The point isn't making all the blocks fit all the time—they don't. You have to make decisions on the fly and, yes, make some compromises along the way. But keep playing, and you'll get that one piece that comes along and makes everything else click.

And if that piece doesn't come, well, see Lesson 1.



Lesson 3 It's all about the grind

In the beginning, all video game characters start at Level 1. As you expose your characters to more battles, they gain more experience and begin to "level up", gaining more strength, wisdom, agility, and general bad-assery. The actual process of leveling up, however, is a lot less exciting than it sounds.

It involves hours and hours of boring, repetitive activity, otherwise known as "grinding." Gamers like me are familiar with dedicating the time to grinding, because we understand it's necessary for the greater challenges and much stronger foes ahead.

You'd better believe this extends to fitness.
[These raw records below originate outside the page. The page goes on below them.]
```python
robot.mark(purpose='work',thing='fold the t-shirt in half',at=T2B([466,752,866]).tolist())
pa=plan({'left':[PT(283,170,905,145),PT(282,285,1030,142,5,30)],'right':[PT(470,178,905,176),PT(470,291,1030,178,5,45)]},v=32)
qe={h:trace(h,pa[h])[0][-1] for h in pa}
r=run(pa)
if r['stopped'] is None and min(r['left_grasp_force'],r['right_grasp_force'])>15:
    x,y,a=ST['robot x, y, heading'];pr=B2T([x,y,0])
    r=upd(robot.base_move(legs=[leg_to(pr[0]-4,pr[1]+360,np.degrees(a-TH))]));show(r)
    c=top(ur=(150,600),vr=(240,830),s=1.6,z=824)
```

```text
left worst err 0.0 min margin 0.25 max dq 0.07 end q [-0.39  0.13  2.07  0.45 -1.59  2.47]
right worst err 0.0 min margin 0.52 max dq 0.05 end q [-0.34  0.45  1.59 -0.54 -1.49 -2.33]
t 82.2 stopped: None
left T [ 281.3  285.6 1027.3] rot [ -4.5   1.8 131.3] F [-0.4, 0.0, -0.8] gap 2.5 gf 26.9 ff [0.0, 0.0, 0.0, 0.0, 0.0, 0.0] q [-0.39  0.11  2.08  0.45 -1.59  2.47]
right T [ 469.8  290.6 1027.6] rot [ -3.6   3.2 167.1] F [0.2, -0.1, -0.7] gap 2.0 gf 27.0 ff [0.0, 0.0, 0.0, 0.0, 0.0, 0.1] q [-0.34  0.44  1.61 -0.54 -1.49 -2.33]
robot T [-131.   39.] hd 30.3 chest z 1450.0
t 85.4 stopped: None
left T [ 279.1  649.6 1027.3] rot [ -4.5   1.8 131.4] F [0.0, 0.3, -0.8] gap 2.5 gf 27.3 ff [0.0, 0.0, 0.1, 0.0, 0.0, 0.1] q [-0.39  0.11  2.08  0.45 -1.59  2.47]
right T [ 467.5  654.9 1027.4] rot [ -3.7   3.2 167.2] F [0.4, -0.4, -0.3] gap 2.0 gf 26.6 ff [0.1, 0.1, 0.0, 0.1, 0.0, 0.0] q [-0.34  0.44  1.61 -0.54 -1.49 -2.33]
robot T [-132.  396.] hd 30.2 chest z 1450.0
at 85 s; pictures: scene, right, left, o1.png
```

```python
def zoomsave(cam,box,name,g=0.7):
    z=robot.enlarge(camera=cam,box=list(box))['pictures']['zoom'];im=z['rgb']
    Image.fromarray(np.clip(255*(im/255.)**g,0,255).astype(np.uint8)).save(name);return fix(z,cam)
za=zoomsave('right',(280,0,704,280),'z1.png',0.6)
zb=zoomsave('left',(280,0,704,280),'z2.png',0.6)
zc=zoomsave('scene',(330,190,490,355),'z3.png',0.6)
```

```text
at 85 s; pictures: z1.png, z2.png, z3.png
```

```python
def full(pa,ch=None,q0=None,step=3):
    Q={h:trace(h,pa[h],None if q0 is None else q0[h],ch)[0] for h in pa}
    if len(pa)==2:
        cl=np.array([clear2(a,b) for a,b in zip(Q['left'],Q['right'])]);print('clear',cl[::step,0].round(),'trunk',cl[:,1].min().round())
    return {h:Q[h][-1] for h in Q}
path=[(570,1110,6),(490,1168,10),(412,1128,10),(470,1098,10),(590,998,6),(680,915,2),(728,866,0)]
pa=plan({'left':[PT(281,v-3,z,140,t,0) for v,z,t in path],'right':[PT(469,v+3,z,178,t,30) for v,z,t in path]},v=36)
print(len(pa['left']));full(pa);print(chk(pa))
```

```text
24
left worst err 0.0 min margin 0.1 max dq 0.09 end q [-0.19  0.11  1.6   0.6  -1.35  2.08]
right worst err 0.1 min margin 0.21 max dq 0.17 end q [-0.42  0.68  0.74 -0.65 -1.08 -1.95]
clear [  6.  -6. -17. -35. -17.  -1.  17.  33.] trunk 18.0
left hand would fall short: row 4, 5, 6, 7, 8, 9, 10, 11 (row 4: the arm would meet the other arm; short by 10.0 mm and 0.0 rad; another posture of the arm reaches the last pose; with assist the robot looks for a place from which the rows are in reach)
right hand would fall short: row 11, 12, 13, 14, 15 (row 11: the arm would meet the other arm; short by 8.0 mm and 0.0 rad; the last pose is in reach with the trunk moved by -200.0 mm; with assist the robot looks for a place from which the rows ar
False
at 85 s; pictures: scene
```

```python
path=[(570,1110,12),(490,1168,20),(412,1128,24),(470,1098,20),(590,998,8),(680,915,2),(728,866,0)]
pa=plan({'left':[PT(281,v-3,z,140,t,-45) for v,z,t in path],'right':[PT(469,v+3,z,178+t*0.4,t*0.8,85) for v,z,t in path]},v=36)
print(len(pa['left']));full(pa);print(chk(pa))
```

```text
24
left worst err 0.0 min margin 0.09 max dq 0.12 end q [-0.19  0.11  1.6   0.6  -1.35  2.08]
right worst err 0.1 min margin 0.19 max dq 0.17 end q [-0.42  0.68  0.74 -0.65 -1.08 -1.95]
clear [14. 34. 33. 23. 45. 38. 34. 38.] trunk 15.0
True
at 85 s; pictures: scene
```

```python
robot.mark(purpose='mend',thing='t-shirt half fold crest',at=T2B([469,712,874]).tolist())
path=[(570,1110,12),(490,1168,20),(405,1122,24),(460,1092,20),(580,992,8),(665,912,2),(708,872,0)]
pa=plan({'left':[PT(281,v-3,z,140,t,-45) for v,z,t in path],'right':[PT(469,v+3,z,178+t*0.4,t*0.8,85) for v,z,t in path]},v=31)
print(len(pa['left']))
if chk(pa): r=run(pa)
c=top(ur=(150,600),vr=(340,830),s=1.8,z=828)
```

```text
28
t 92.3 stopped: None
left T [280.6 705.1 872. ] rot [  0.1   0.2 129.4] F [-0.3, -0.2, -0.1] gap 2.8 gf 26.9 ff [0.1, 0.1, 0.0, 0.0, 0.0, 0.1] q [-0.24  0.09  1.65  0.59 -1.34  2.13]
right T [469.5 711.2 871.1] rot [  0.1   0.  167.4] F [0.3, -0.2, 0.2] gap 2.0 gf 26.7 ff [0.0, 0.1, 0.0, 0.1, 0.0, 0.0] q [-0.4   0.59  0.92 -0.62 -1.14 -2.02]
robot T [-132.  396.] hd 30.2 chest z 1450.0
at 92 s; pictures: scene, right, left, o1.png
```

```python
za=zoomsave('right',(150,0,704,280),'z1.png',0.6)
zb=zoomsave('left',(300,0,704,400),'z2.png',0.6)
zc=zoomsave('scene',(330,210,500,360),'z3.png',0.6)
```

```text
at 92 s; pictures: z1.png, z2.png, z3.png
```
Sure, you can just do "fun" workouts and achieve some results, but if you want to progress from beginner to intermediate to advanced—in other words, to get better at stuff and become a master of the game—there's going to be plenty of grinding involved.

The grind in fitness is the afternoon you spend prepping meals rather than gaming (or at least the game is paused). It's the meal that your taste buds aren't particularly excited about, but you've gotta eat anyway. It's the workouts where you go in and do what you need to do, even though you'd kinda rather be curling—er, doing—something else.

Don't spend your life looking for the cheat code. Embrace the grind! It's the only way forward.

Don't spend your life looking for the cheat code. Embrace the grind! It's the only way forward.

Lesson 4 Manage your energy points

Certain genres of games such as RPGs, or role-playing games, require the game's characters to draw from a reserve of energy called "magic points." They need to draw from this reserve every time they fight bad guys, heal injuries, or move mountains. No matter how big or small the ability, it will cost magic points. If you use your magic points indiscriminately, with no forethought or reasoning, your character can no longer cast any special abilities.

Your willpower is like that pool of magic points: finite and prone to being emptied throughout your journey. Every time you make a decision to do or eat something—maybe you chose the chicken salad instead of the roast beef sandwich for lunch today; or you mentally wrestled yourself for 30 full minutes before finally stepping into the gym—you are cashing out from your daily bank of willpower. When you go to the gym without a plan and have to piece things together, you're also using up your willpower.



Understanding your willpower in terms of magic points helps you think about conserving them for the situations in your day that matter the most, and then streamlining the rest of your daily tasks. This is why many fitness experts recommend that you do meal prep in bulk, so you don't have to think about the details of what you'll eat for lunch—it's already there.

You'd better believe that the same approach can be used to quantify recovery from intense training. Muscle points, anyone? If you've got an important boss battle coming up against a loaded bar that has owned you up to this point, you'll need to stock up on both kinds of points to have a chance of winning. Good nutrition, sleep, and rest suddenly make a whole lot more sense.

Lesson 5 "Gaming" is bigger than any game

Some games offer something called a "New Game+." Just when you thought you'd already completed the game, this feature allows you to carry over all of the skills, equipment, and stats you've worked hard to build toward and begin the journey anew.

And then there are those other games that just, well, end. When they do, do you just set down the controller and give up gaming altogether? Yeah right. You play something else! Maybe it's something just a little different, where your skills from the last game will carry over. Maybe it's something totally out of left field. But you keep playing. You always keep playing.

Likewise, the fitness journey never ends. You simply get stronger, grow wiser, figure out new challenges, and become more and more awesome—even long after you've reached your initial goal. Do it all, relish the battle, rest for a moment, and then do it all again!